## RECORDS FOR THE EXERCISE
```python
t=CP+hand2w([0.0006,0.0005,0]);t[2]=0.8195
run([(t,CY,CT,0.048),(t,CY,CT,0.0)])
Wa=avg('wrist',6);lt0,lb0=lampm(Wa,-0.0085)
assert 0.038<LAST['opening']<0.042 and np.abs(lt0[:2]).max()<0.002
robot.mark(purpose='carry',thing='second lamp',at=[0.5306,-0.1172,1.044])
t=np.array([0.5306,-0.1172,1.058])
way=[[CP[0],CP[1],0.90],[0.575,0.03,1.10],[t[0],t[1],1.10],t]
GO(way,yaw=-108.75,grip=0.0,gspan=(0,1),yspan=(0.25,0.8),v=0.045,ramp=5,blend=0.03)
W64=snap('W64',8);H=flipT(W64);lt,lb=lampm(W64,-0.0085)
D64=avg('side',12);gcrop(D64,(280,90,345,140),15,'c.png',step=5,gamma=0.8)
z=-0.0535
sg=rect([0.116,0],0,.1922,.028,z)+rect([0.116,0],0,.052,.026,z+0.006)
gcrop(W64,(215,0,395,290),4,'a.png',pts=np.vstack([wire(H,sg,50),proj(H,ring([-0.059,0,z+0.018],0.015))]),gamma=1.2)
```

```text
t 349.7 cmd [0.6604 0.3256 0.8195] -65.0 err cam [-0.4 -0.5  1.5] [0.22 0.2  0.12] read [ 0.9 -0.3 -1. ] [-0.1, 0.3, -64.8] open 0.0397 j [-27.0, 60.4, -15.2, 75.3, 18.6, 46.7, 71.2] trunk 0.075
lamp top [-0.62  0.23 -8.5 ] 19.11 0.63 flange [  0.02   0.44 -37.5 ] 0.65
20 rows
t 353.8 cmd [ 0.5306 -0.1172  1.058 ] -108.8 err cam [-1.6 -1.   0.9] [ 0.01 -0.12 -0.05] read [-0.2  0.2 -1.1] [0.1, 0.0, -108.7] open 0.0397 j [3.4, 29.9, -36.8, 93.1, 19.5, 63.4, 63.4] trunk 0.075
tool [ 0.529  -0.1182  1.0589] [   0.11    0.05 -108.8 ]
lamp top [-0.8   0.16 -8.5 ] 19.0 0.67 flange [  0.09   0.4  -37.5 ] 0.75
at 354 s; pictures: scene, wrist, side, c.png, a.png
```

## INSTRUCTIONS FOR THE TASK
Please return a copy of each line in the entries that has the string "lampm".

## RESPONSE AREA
Wa=avg('wrist',6);lt0,lb0=lampm(Wa,-0.0085)
W64=snap('W64',8);H=flipT(W64);lt,lb=lampm(W64,-0.0085)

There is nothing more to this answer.